The analyst firm pointed to better administrative tools, security tools like User Account Control, and Vista's integrated search functionality in its assessment.
Companies shouldn't wait until Microsoft releases Windows 7 and skip Windows Vista altogether, Forrester Research wrote in a new report issued Wednesday. The fact that Forrester even had to put out such a report is just the latest sign companies are hesitant to upgrade to Microsoft's new operating system.
"Although we applaud companies for thinking ahead, there are some harsh realities for those considering skipping Windows Vista," Forrester analyst Benjamin Gray wrote. A recent Forrester report found that more than half of enterprises don't yet have plans for Windows Vista.
Forrester laid out several reasons that companies should move to Windows Vista soon instead of waiting for Windows 7. Windows XP, for example, will enter extended support later this year and is slated to become unavailable from hardware suppliers after June 30.

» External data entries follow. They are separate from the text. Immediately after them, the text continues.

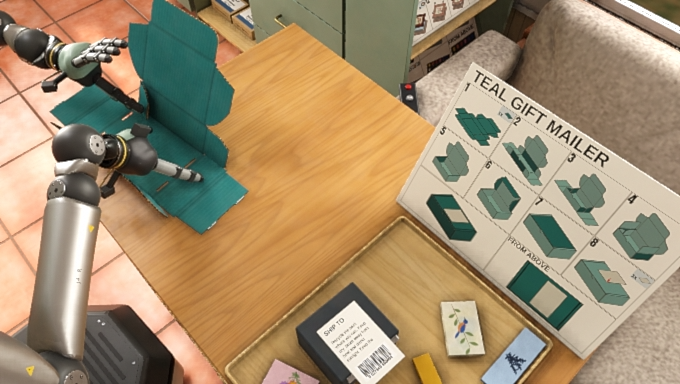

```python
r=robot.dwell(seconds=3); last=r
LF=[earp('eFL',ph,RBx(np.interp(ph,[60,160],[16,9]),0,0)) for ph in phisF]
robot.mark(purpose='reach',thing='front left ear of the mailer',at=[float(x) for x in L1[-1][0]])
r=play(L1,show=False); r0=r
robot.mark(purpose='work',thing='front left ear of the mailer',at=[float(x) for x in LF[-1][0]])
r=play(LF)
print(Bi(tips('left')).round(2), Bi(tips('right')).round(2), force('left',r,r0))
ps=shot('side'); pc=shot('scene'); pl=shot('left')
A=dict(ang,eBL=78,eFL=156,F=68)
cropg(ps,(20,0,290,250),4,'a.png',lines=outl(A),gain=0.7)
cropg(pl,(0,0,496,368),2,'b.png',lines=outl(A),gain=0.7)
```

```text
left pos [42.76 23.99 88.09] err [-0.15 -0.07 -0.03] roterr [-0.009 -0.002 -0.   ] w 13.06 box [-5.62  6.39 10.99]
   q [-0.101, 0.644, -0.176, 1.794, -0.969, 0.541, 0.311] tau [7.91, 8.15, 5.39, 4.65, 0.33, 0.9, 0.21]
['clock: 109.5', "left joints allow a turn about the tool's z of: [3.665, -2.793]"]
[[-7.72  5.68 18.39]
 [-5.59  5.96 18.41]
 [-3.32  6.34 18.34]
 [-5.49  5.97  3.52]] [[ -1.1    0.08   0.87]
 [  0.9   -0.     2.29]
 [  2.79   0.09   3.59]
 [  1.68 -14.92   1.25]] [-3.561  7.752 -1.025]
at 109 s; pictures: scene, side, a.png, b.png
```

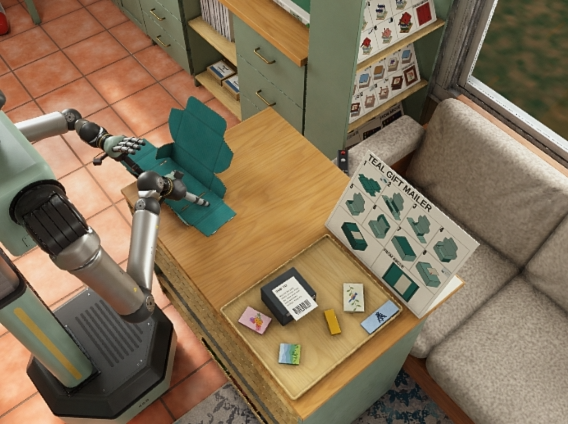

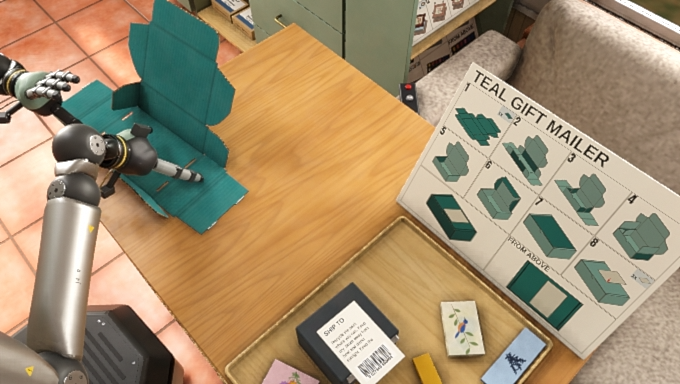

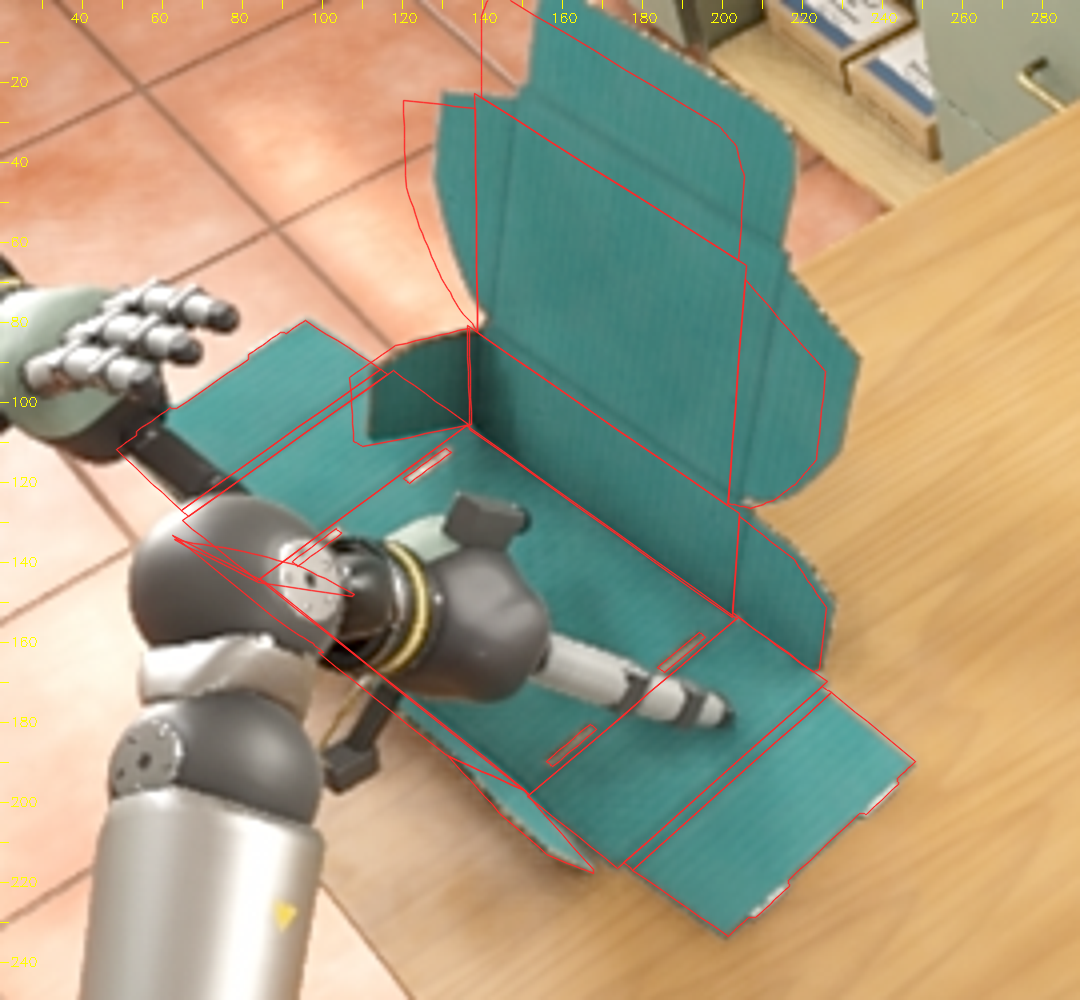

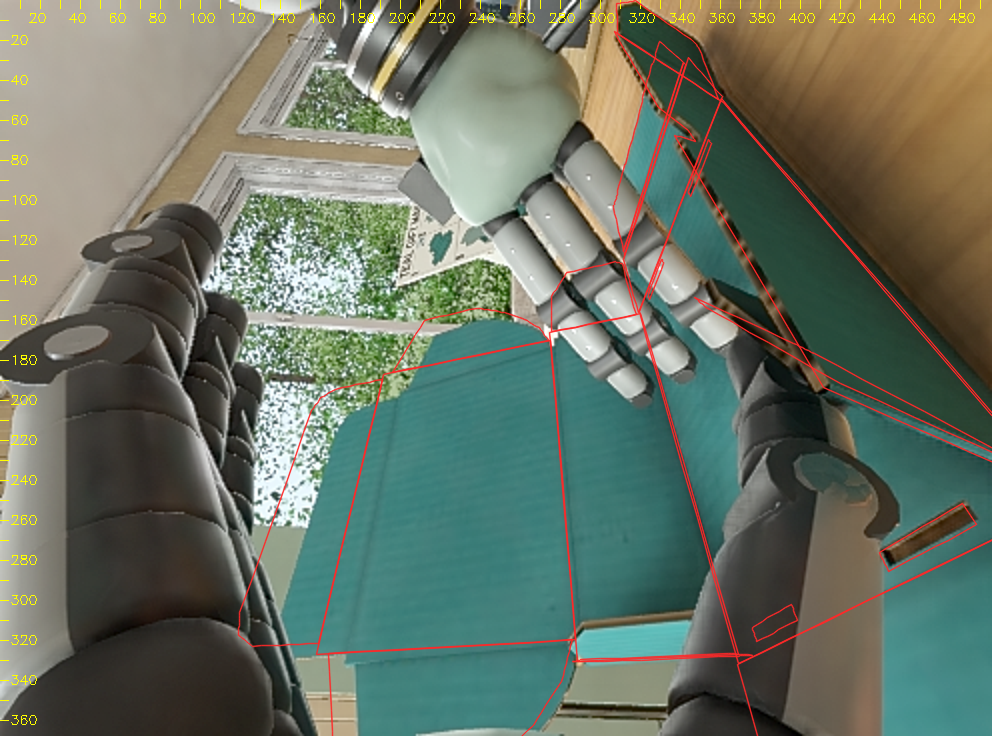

Meanwhile, the release schedule, features list and requirements of Windows 7 remain unclear. Microsoft has repeatedly said that Windows 7 will be available about three years after the general availability of Windows Vista, or sometime early in 2010. Current Windows chief Steven Sinofsky is known for shipping software on time, but Microsoft in general isn't, and Windows Vista's release slipped several times.
Contrary to widespread reports of difficult upgrades in the early goings that included major incompatibility hurdles, Forrester also argued that "the returns from early adopters have been impressive." The analyst firm pointed to better administrative tools, security tools like User Account Control, and Vista's integrated search functionality.
Forrester noted that while desktop operations managers are now coming around to Vista, CIOs remain reluctant, at least somewhat due to the negative press coverage it has received and also because of a lack of early adopter stories. "Because adoption has been cautious, it's been a challenge for companies to learn from early adopters," Gray wrote.
In a separate report also issued yesterday, Gray outlined tips from successful corporate upgrades to Vista. He recommended, as most companies already do, tying Windows upgrades to hardware upgrade cycles, pushing software vendors to ensure app compatibility, tweaking User Account Control to make sure it doesn't constantly annoy users with security prompts and resorting to virtualization as a workaround to pesky compatibility problems.
In that report, Gray noted that custom applications developed in-house are proving a significant compatibility stumbling block for many companies, but that can be avoided by altering apps to adjust to changes to administrative rights in Windows Vista, such as requiring rights to write to the Windows Registry.
This isn't the first time analysts have urged companies not to skip Vista. Last summer, Gartner also warned clients that they shouldn't necessarily skip Windows Vista, citing Microsoft's problems releasing products on time and a complete lack of details on Windows 7's features and requirements.